The Houses of Parliament are without doubt one of the most famous spots in London, as well as the seat of the UK government. Yet while many people are familiar with the buildings which comprise parliament, only a few know much about the area’s history and traditions.

Here’s a quick look at a few fun facts about the Houses of Parliament, which should allow you to show off your local knowledge when next staying in the city!

The Houses of Parliament have another name

Whilst most people know this location as the Houses of Parliament, it has another name, and one which is actually far older than its current incarnation.

Once known better as the Palace of Westminster after it was built during the 11th century, the main building here was once a large royal palace. This original structure was badly damaged by a fire in 1512, and then completely destroyed by a subsequent fire in 1834. After this enduring damage, it was replaced with a more robust structure.

Medieval elements remain

Despite being largely rebuilt, there are a few parts of the Houses of Parliament which retain their medieval credentials. These include Westminster Hall, the Chapel of St Mary Undercroft, the Jewel Tower and the Cloisters of St Stephen’s all of which are now the oldest parts of the structure.

Designed after a competition

House of Parliament

The new design of the Houses of Parliament was created by architect Charles Barry, who built it in a Gothic Revival style. This was based largely on the English Gothic style of prior centuries, and allowed Barry to retain and incorporate those areas which had survived the fire. The new palace was much larger than its original building, helping to create an imposing sight for guests at the Montcalm Chiswell Street.

Owned by the monarch

The Houses of Parliament are the official meeting place for parliament, but as the UK is a constitutional monarchy, they are technically owned by the reigning monarch. During ceremonial events, the venue also retains its original purpose as a royal residence, and the Queen plays a key role in events such as the State Opening of Parliament – traditions which stretch back many centuries.

Designed to respect traditions

While the Palace of Westminster is now home to modern government, it is also known for respecting traditions which stretch back many centuries. In the earliest days of parliament, figures attending would have brought their swords – as such, the venue still provides a place to hang these swords.

In addition, the floor in many of the rooms includes marking which are each approximately ‘two sword lengths’ away from one another; it is reputed this was intended to stop fights breaking out in the building.

Used for events

One of the largest rooms in the Houses of Parliament, the Royal Gallery is used for a number of key diplomatic events. This could include everything from dinners to ceremonies and special receptions.

Though this is not the case now, at one point in history it was also used to host trials.

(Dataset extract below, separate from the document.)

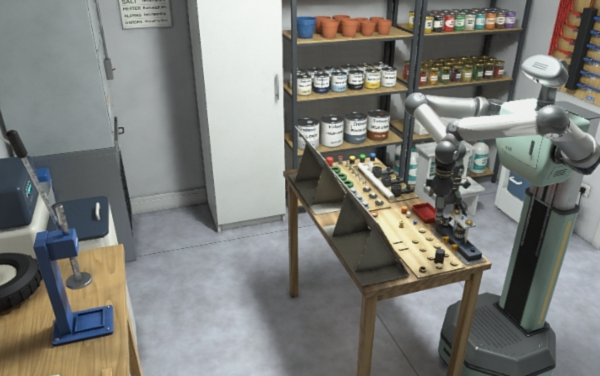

Noted for its famous clock

Houses of Parliament

One of the most important parts of the Houses of Parliament is its large clock, known as Big Ben. The clock is located in the Elizabeth Click Tower, and remains amongst London’s most famous sights – visible not only as a key part of the city skyline, but commonly used in memorabilia and mementos guests at a boutique hotel in London take home with them.

Decorating is symbolic

The two most famous rooms in the building, the Lord’s Chamber (home to the House of Lords) and the Commons Chamber (home to members of Parliament) are decorated in a highly symbolic style. The Lord’s Chamber is the most decorated room, with ornate carvings and bright red colours. The Commons Chamber however is a little less lavish, with its furnishings sources from various Commonwealth countries.

However, the Lord Speaker in the House of Lords is seated on a sack of wool – intended to represent the British wool trade.

Beware of the stairs

The Houses of Parliament have many staircases – more than 100 of them, in fact, as well as around three miles of corridors to explore. A trip here often requires people to travel up and down these narrow staircases to get to essential parts of the building, including the House of Commons viewing gallery.

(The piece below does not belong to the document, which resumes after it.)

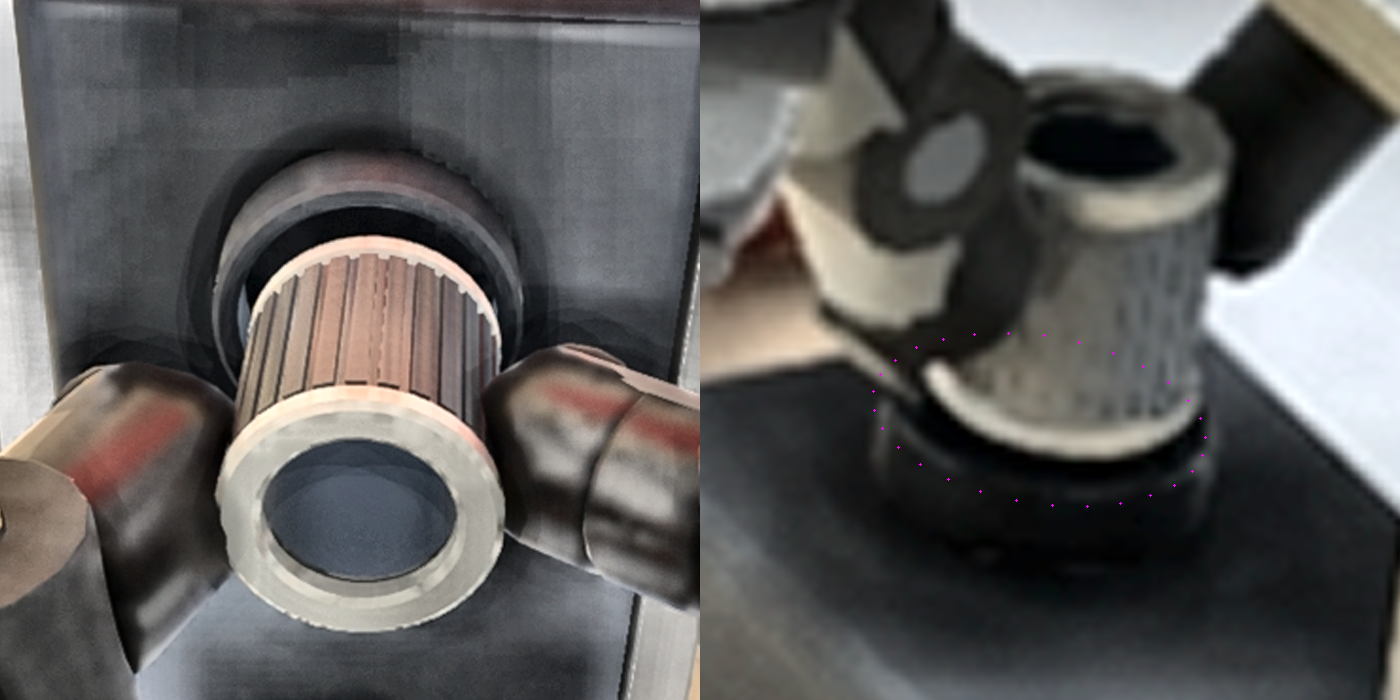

Biggest medieval roof in England

Despite most of the medieval spaces being destroyed, the Hall of Westminster still has the largest medieval roof anywhere in England. Centuries ago, this is an area where England’s monarchs would have lived and worked. Today, it can be viewed by history-loving visitors to a boutique hotel in London.

Leisure services are available

While you might associate the Houses of Parliament only with government, it also offers a range of services like a lot of modern workplaces – mainly designed to help MPs feel more at home. These include an active hair salon, a shooting range and a gym.

Animals are banned

As you might expect from a building with a purpose as serious as the Houses of Parliament, there is a strict ban on all animals from entering the premises (with the exception of Guide Dogs). However, this certainly didn’t stop a large population of mice from once taking up residence, and this reportedly remains a problem to this day.

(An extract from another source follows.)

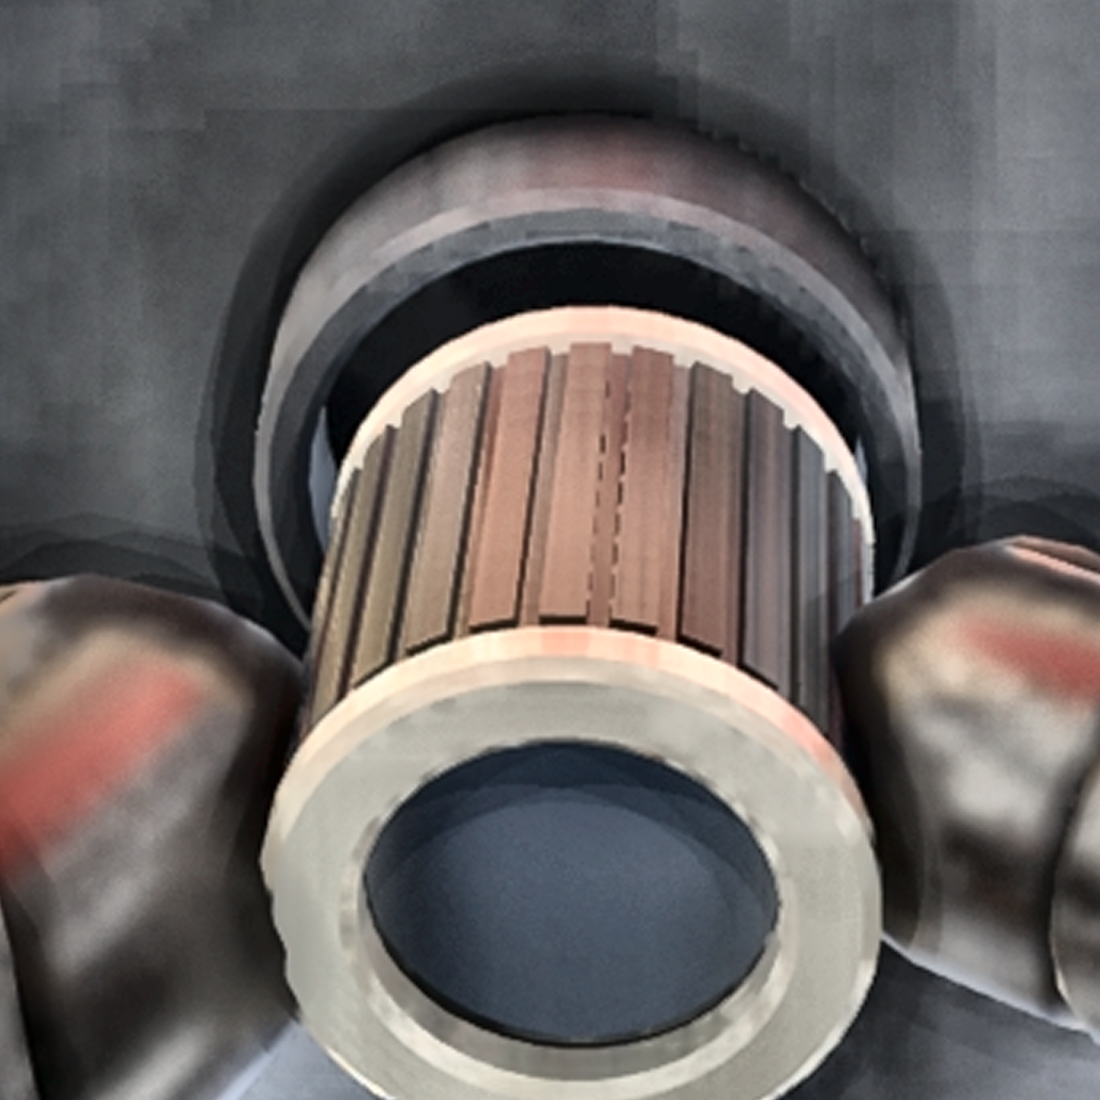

Site of The Gunpowder Plot

It’s far from a fun point in British history, but the Houses of Parliament were the staging ground for the Gunpowder Plot of 1605. This plot was a failed attempt to assassinate King James I, and represents a gruesome and bloody part of the country’s heritage. Key figures involved in the plot included Robert Catesby and Guy Fawkes.

The Houses of Parliament cover a huge distance

The structure which was developed to replace the original Palace of Westminster is noted for its large scale, with the buildings spanning around eight acres in total.

In addition, the Houses of Parliament also have more than 1000 rooms – helping to create a truly striking addition to London’s architectural sights. In addition, the area serves its vital administrative and legislative purpose, allowing elected officials to discuss the matters which concern Britain’s citizens, host debates and organise new legislature.